Tomcat - Servlet response blocking - problems with flush

不想你离开。 提交于 2019-12-05 18:22:43

Your server code looks fine. The problem is with your client code. It does not obey the HTTP protocol and is treating the response like a bunch of lines.

Quick fix on the server. Change to:

    sb.append("An additional line to see when it turns up on the client.\n");

Your client is blocking because you are using readLine to read the body of the message. readLine hangs because the body does not end with a line feed. Finally Tomcat times out, closes the connection, your buffered reader detects this and returns the remaining data.

If you make the change above (to the server), This will make your client appear to work as you expect. Even though it is still wrong.

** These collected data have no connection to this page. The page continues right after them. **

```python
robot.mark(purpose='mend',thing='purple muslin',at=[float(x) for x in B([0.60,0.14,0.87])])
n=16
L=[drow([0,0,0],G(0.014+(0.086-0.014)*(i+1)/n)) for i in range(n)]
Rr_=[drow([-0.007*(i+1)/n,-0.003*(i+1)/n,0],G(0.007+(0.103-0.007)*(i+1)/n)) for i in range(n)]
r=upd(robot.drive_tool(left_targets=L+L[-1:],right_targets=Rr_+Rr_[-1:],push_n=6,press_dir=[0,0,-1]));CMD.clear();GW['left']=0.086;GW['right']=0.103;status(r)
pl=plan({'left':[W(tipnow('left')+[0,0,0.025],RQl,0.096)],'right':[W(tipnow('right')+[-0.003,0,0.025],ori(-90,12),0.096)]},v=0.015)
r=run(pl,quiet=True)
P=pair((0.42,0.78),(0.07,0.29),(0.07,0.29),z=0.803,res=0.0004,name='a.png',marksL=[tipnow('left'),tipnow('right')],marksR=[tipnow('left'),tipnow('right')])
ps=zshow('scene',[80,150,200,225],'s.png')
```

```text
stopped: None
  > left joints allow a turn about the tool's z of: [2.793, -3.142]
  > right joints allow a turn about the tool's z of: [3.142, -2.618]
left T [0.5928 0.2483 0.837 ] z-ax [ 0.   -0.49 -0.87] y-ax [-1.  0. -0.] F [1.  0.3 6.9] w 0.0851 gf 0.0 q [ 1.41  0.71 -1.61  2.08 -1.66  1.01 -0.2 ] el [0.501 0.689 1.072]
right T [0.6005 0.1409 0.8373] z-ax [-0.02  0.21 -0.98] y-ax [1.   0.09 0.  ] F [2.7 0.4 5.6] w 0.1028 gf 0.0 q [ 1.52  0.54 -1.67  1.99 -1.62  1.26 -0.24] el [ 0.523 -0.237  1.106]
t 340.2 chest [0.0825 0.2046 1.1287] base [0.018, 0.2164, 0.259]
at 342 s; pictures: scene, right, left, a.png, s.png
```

If you want to do your own HTTP parser, you have to read through the headers until you get two blank lines. Then you need to scan the headers to see if you had a Content-Length header. If there is no Content-Length then you are done. If there is a Content-Length you need to parse it for the length, then read exactly that number of additional bytes from the stream. This allows HTTP to transport both text data and also binary data which has no line feeds.

I recommend you replace the guts of your client code HTTP writer/parse with a pre-written client library that handles these details for you.

LOL Ok, I was doing something wrong (by omission). The solution to my issue? Add the following header to my http request,

Connection: close

That simple. Without that, the connection was staying alive. My code was relying on the server signifying that it was finished, but, the server was still listening on the open connection rather than closing it.

The header causes the server to close the connection when it finishes writing the response (which I guess is signified when its call to doPost(...) returns).

Addendum

With regard to the funky characters when flush() is called...

My server code, now that I'm using Connection: close, does not call flush(). However, if the content to be sent back is large enough (larger than the Tomcat connector's buffer size I suspect), I still get the funky characters sent back and the header 'Transfer-Encoding: chunked' appears in the response.

To fix this, I explicitly call, on the server side, response.setContentLength(...) prior to writing my response. When I do this, the Content-Length header is in the response instead of Transfer-Encoding: chunked, and I don't get the funky characters.

I'm not willing to burn any more time on this as my code is now working, but I do wonder if the funky characters were chunk delimiters, where, once I explicitly set the content length, the chunk delimiters were no longer necessary.